Why no buzz around cricket?

Cricket has managed to kill cricket in India, at least so it seems for now. The much-touted Champions League is over and out without even a whisper campaign for a promotion.

For Indian fans to get weary of cricket would otherwise have been unimaginable but that happens to be the case now, howsoever surprising and alarming it may look. Too much of anything is like familiarity and contempt, and cricket has become an unwilling victim of this syndrome.

Topping this ceaseless and tiringly unending season of cricket is the consistent non-performance of the Indian team, often lionised for wholesomeness.

Skipper Dhoni’s strange non-insistence on mandatory net practice is just one aspect that is yet to be fathomed by the game watchers. All through the last three tournaments, Team India’s fielding capabilities have shown up as pathetic.

Yet, the skipper has defended optional nets, be it all through the T20 World Cup or even the most recent Lanka tri-series. Dhoni has, without a stress on his brow, repeated in Press conference after conference that his team’s fielding is not up to the mark — that despite the world class facilities and coaches to help their cause! He has, however, failed to give a concrete reason as to why, then, is practice optional.

Not that the post-World Cup break, or sacking of the fielding coach Robin Singh seemed to have helped any of the players.

Our fabled batters are struggling for compact performances; our bowlers look more spent than currency in middle class pockets; Gautam Gambhir, our rising son, often sets without a preamble; blaster Sehwag is still in fits and starts; Tendulkar’s vintage has matured him too much for the shorter version; Dhoni’s invincibility has cuddled up to chinks and the general health of our strategy has deteriorated as much as the world economy, if not more.

For long, Indian cricket was worshipped for just the pleasure of the game. But now, one and all expect winnability too.

A down and out Indian team without the pyrotechnics of dramatic wins, explosive individual shows, daring outcomes and trophies on the mantlepiece is well on its way to resembling our hockey team which has been struggling on the sidewalk without being noticed.

So what is this ennui in the Dhoni brigade all about? In plain and simple words, it is the outcome of too much cricket being played and the players being milked to their bones with a horrendously packed schedule.
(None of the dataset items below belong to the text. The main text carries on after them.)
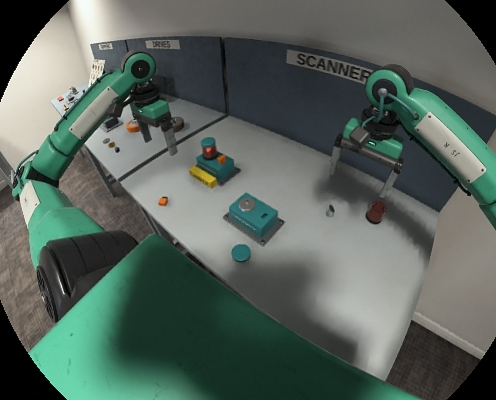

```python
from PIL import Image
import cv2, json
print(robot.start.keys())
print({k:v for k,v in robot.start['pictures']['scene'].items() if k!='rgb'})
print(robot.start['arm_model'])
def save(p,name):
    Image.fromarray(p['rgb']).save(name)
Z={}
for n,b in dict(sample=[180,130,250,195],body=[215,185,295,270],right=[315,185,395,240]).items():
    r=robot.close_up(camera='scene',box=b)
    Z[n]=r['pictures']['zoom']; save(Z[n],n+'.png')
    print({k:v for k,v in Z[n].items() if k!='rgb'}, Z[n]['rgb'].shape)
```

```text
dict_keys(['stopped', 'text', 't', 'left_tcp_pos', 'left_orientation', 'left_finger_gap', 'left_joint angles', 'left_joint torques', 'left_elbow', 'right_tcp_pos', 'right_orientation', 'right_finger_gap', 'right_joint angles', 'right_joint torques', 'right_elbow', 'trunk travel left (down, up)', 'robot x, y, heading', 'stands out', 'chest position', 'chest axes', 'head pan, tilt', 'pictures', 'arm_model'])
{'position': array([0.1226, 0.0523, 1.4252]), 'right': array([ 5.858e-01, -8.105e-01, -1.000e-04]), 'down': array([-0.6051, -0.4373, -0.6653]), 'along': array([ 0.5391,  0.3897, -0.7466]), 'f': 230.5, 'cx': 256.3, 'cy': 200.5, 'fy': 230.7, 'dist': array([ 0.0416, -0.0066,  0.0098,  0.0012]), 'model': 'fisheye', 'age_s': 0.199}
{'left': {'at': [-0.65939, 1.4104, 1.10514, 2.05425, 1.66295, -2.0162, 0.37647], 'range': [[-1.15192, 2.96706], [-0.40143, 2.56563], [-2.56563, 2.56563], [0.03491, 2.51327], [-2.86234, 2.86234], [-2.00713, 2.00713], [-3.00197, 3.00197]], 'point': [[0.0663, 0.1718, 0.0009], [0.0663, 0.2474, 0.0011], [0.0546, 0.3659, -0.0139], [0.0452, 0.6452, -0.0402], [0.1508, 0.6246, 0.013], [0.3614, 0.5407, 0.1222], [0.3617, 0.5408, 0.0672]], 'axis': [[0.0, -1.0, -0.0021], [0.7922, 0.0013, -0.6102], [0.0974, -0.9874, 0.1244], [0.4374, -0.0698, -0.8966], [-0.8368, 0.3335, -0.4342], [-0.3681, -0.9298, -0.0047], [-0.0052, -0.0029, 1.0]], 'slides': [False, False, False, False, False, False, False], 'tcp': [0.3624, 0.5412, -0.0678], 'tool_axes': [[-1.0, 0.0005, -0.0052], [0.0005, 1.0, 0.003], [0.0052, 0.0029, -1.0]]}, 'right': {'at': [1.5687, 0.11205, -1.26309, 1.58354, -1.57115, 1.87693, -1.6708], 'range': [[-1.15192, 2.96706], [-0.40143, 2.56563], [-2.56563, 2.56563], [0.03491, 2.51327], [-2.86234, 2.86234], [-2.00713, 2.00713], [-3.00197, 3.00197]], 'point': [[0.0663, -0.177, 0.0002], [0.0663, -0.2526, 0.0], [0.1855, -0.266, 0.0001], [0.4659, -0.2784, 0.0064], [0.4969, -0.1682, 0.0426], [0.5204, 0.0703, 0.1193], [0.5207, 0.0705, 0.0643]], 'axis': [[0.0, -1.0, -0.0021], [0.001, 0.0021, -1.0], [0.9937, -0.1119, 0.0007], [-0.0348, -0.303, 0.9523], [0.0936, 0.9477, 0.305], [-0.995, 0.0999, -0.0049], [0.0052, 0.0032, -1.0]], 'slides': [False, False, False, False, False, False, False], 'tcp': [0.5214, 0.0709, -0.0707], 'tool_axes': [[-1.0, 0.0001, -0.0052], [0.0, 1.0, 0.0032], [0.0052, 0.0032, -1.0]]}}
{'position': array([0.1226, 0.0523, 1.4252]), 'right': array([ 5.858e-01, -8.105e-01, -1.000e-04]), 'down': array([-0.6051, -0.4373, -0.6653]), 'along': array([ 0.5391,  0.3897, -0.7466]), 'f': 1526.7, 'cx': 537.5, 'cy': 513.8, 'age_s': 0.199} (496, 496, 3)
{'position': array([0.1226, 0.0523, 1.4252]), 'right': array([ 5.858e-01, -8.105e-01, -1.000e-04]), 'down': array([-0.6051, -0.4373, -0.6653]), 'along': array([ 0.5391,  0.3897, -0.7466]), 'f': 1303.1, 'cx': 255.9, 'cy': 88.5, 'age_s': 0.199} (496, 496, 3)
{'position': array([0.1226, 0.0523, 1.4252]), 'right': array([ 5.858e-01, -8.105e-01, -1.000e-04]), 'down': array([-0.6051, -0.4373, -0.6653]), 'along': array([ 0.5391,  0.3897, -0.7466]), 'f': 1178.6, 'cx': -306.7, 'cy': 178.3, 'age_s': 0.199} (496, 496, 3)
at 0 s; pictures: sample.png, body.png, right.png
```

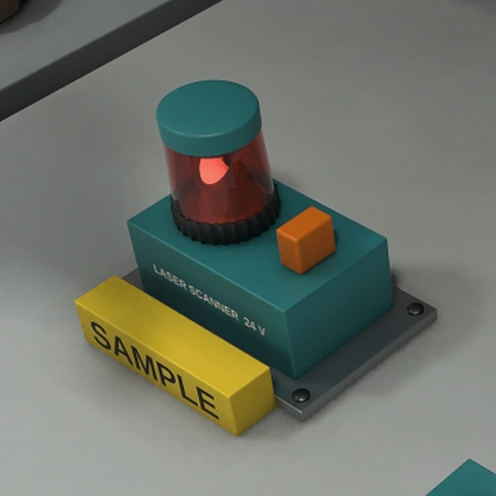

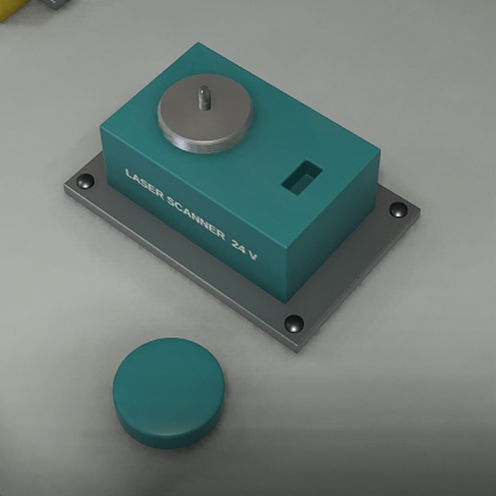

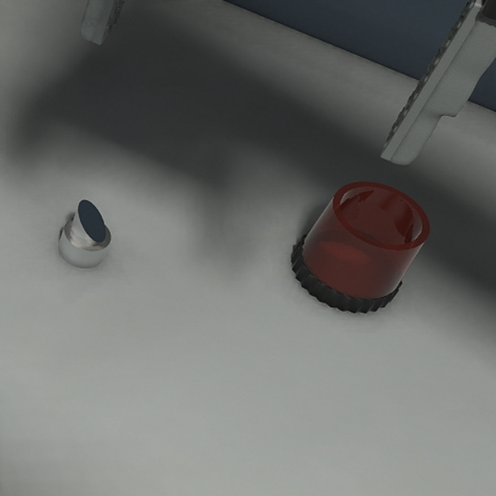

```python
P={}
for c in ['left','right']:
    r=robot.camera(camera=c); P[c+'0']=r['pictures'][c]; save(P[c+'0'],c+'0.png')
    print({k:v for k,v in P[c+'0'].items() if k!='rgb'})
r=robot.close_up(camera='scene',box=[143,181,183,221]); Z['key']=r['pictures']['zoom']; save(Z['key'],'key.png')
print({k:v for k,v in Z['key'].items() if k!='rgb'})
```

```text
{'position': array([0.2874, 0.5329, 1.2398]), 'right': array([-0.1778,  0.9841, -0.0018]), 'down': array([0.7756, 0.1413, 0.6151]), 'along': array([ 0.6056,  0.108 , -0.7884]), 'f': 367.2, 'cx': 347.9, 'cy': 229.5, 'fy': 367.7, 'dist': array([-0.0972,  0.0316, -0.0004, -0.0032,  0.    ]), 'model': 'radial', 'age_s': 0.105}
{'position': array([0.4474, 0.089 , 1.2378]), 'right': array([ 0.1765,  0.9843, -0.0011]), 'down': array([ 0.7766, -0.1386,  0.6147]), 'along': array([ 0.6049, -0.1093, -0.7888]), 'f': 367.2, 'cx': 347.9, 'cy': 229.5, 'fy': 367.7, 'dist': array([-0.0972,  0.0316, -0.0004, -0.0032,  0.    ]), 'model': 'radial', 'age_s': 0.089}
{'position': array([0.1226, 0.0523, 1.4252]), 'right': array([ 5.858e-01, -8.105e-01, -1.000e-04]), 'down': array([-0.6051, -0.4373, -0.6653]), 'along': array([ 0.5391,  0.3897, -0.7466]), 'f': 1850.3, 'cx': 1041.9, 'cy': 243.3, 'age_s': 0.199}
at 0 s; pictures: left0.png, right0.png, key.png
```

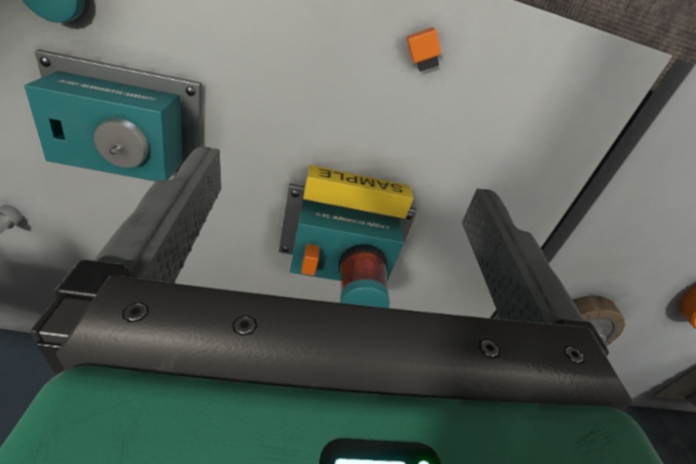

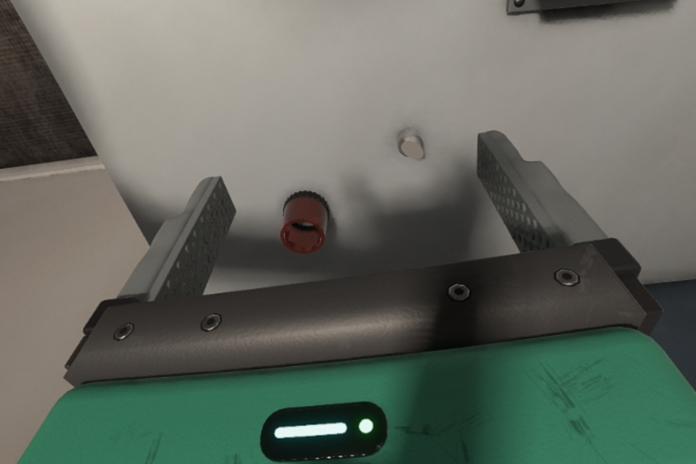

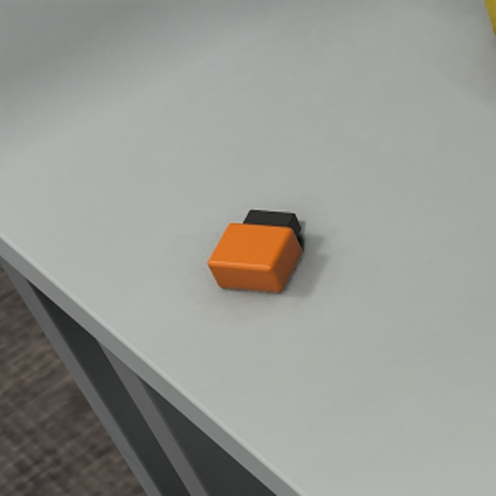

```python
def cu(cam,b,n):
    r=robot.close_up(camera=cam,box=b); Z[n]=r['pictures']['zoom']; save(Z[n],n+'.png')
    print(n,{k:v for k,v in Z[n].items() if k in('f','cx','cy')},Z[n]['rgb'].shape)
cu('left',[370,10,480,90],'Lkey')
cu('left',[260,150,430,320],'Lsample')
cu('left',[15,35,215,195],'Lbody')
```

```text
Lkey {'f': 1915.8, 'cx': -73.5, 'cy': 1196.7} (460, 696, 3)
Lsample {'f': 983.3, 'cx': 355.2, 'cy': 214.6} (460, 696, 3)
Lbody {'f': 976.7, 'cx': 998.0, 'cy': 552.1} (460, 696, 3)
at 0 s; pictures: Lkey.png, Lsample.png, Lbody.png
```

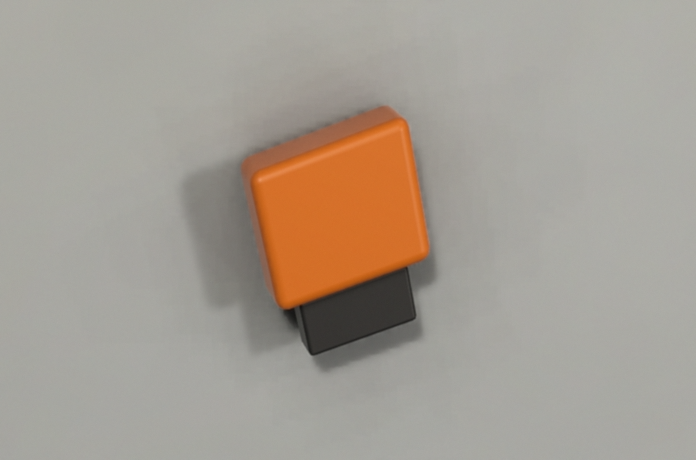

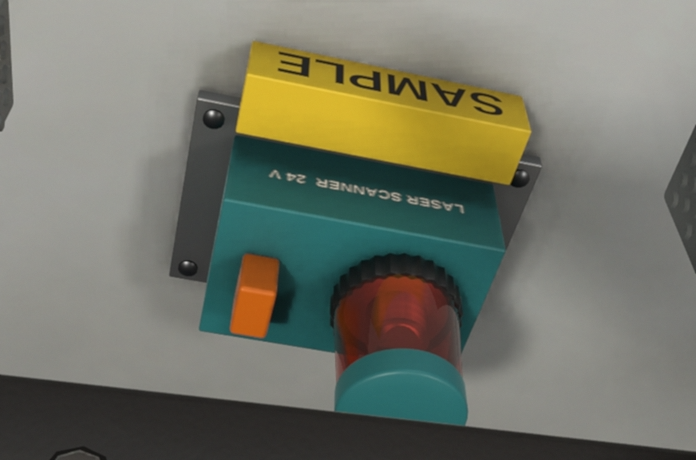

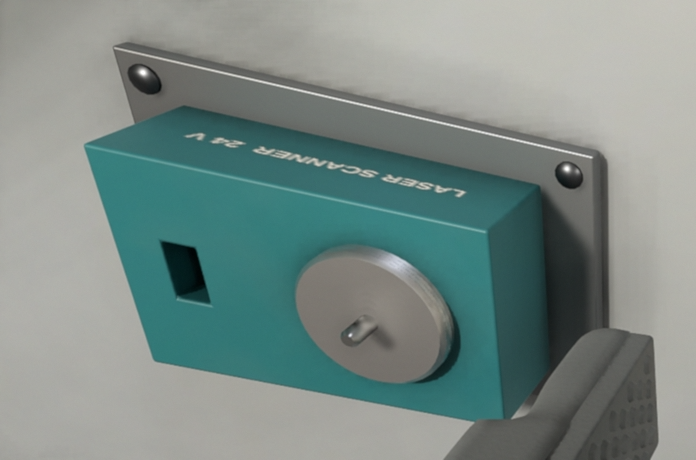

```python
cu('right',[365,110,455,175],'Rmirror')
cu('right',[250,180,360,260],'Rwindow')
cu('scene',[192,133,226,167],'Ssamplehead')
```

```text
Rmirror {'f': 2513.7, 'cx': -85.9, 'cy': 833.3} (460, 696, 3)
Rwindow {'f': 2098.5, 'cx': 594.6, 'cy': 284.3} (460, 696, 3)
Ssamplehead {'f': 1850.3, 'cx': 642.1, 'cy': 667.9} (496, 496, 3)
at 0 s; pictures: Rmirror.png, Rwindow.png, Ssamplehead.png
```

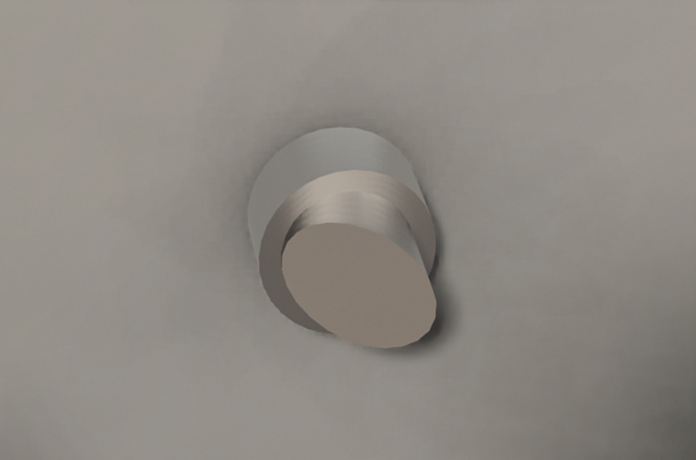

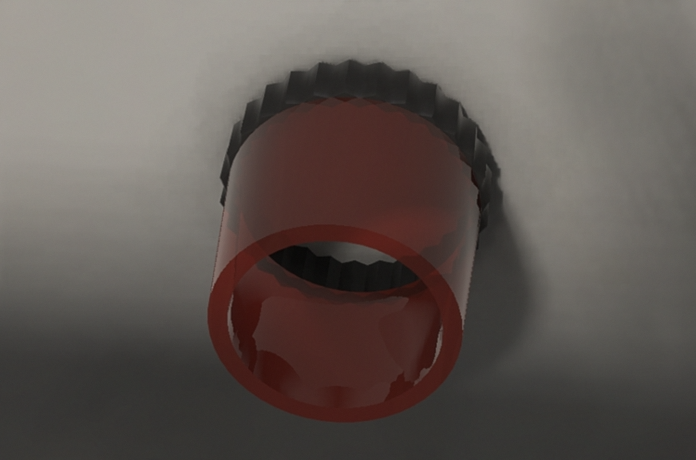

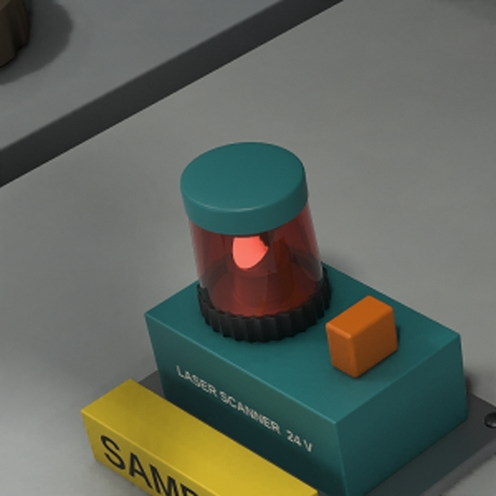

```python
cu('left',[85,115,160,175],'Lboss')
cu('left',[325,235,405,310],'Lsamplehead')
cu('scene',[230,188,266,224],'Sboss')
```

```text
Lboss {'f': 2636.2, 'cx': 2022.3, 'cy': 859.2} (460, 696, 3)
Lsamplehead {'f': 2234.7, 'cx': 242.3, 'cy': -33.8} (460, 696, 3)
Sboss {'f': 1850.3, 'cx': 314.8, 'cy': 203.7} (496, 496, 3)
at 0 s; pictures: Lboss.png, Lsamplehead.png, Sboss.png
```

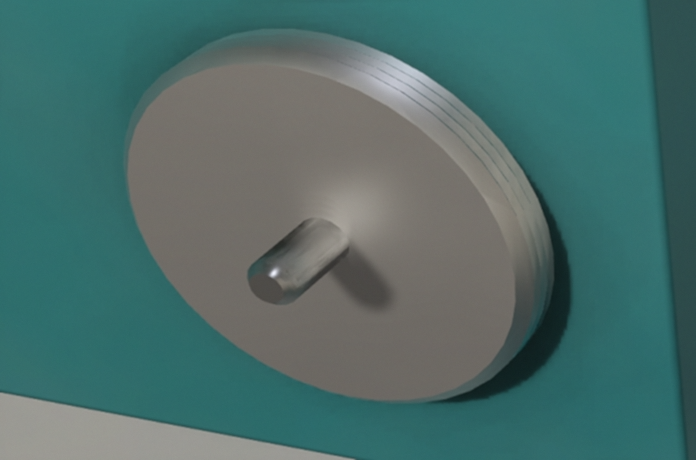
The Champions League was just one nail. There is hardly any buzz around even the high premium Australian team having arrived in India. Had it not been for the repeated defeats and the lacklustre performances of Team India, not to mention the failure of any of the three domestic clubs to reach the finals of CL, the buzz around the Indo-Aussie ODI series would have lifted spirits, not just of fans but also of TRP monitors.

But it is not so and even the Australian captain Rickey Ponting has pointed out how seven ODIs is a bit too many! Other than that are the strange venues that are being promoted for international series — Guwahati is more than remote and the new Nagpur stadium is 40 km from anywhere!

Both are non-descript venues when it comes to cricket. Imagine the already “tired, listless, spent” Indian Team travelling across the nation to play a resurgent Aussies. It would mean another loss and another nail. Indeed, India has a lot to learn from the Aussies — the yellow brigade stumbled badly but took no time to get back to their winning ways despite their team being in a painful transition which took away their best players.